You must miss him terribly, I say to Fionnbar. "There's a gaping absence caused by Donal's death in the family home," he says. "There is an intense loss. The pain is intense. You have no idea until you go through it, but the friends that Donal brought to the family have been with us throughout the experience.
"Donal chose his friends well, and with the extended family have helped to ease the loss that has been left by his departure. Watching these boys and girls mature into young men and women has been one of Donal's final gifts to his family."
Fionnbar locked the door of Donal's bedroom on the day he was taken on his last journey. He wanted the room to still be Donal's bedroom as it was when he died there.
He knows for sure that "Donal's spirit is still with us".
THERE is no more noble quest than the spreading of the word of your dying son. Fionnbar and Elma are lovely, honest, open people pushed to extraordinary deeds by a series of events that would try the bravest.
So, is this all just a sad and desperate attempt by a grieving family to bring their boy back to life by keeping his message alive, or is there more?
Miracles are happening. Lives are being saved. Some of us who have witnessed the Donal story at first hand are convinced that Fionnbar and Elma have raised deeper issues.

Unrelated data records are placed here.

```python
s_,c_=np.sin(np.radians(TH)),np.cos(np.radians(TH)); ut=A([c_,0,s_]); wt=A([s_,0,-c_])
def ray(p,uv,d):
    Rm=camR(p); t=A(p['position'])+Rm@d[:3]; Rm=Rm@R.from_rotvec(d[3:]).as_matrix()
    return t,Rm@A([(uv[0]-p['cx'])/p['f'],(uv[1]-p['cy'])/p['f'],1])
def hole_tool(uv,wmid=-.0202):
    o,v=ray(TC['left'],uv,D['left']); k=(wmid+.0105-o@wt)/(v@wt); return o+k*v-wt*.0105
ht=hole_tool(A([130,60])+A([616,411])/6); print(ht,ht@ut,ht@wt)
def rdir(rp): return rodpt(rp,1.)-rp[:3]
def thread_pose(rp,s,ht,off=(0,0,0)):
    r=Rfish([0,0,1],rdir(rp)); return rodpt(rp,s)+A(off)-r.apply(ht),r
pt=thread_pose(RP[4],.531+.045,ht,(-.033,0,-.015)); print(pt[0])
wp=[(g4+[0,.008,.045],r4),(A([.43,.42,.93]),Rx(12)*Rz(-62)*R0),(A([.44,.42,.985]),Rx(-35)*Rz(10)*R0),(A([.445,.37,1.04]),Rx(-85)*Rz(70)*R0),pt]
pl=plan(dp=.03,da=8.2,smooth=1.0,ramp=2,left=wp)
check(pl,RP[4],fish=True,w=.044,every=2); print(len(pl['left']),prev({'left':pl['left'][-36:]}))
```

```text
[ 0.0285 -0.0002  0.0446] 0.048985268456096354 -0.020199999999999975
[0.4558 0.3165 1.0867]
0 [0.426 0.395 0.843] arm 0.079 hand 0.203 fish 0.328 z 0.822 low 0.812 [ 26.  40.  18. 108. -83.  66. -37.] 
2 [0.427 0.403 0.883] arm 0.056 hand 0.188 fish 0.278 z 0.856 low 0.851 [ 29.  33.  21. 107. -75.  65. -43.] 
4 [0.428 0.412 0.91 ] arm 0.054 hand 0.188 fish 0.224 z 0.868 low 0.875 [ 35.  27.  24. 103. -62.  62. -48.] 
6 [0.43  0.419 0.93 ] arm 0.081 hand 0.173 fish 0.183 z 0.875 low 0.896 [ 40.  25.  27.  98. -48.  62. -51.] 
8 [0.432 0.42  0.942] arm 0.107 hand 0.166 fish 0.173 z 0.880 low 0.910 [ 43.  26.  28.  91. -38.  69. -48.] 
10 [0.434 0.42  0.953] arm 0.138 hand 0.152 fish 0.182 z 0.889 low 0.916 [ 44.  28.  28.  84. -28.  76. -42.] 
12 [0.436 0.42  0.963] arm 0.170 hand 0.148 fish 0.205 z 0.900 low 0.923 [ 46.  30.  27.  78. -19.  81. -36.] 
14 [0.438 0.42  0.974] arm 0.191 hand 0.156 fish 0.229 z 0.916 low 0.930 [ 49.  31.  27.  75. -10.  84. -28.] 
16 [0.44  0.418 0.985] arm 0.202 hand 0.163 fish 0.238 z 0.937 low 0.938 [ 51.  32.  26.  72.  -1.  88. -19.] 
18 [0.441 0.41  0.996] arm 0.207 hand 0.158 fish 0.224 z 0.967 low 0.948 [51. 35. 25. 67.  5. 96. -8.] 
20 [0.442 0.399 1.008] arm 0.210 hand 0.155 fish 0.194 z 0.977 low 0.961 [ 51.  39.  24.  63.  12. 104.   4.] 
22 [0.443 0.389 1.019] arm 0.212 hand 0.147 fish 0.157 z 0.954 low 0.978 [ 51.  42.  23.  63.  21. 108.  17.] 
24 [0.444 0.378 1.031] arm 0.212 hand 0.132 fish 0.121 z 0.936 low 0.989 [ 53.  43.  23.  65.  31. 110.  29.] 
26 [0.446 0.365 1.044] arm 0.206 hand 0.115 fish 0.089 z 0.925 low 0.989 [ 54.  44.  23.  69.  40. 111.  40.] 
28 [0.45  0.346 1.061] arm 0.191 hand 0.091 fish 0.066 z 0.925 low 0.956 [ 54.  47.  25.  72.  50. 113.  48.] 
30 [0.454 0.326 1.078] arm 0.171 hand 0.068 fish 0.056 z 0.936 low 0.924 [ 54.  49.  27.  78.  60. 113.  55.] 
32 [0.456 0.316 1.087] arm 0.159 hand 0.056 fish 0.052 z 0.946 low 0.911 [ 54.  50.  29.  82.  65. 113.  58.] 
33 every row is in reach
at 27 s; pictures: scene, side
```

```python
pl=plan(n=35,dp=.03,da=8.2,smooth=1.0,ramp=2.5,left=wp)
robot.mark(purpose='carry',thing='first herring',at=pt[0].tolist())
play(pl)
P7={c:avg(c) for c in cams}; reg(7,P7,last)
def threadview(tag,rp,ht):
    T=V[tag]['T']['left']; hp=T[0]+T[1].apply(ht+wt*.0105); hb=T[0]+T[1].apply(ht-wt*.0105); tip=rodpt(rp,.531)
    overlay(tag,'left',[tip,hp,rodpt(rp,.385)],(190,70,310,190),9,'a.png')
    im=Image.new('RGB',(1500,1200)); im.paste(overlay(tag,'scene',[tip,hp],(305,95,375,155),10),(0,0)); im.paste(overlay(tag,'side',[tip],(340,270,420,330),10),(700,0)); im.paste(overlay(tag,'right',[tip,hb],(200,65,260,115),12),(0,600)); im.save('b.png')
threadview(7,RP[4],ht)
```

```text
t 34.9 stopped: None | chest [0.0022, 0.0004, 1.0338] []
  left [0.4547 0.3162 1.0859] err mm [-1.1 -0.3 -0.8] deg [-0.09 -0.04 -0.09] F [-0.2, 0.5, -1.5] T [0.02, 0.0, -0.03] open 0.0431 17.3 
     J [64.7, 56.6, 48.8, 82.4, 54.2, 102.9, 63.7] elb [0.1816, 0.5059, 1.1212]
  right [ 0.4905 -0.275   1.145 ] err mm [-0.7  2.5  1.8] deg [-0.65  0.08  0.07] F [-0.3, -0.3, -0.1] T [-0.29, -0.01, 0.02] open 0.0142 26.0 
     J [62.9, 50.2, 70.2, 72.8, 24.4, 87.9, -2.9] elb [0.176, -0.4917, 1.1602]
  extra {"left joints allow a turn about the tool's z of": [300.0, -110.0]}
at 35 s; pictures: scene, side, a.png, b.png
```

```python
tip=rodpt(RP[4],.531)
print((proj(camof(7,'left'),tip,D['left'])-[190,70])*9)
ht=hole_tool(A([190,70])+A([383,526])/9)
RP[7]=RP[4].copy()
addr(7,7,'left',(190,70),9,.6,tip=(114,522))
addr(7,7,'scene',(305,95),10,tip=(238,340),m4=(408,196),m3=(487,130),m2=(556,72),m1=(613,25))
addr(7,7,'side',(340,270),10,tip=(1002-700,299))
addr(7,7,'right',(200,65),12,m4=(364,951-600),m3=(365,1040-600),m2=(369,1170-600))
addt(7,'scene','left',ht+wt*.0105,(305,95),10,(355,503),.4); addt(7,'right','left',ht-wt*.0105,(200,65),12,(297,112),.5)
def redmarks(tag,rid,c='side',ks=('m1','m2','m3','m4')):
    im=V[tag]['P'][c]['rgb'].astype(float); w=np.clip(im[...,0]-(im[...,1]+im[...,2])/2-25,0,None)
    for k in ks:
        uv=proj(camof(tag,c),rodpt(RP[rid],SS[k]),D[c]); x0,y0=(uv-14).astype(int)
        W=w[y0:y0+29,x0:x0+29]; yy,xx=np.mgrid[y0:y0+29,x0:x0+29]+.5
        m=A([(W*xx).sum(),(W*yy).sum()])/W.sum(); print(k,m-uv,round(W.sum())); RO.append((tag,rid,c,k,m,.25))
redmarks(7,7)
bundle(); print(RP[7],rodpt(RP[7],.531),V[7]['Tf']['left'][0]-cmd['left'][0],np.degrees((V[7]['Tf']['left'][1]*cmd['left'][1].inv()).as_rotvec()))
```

Fionnbar has not lost his sense of humour. It sustains him. He warns me: "Don't make the piece too sad." And there's a text from him as I finish writing: "Just did 20k cycle. Not sure if it's grief or mid-life crisis, but the arse is getting very leathery."
He stops by Donal's grave every morning on his way home from the cycle. Father and son have their little chat. And off home he goes, on Donal's bike.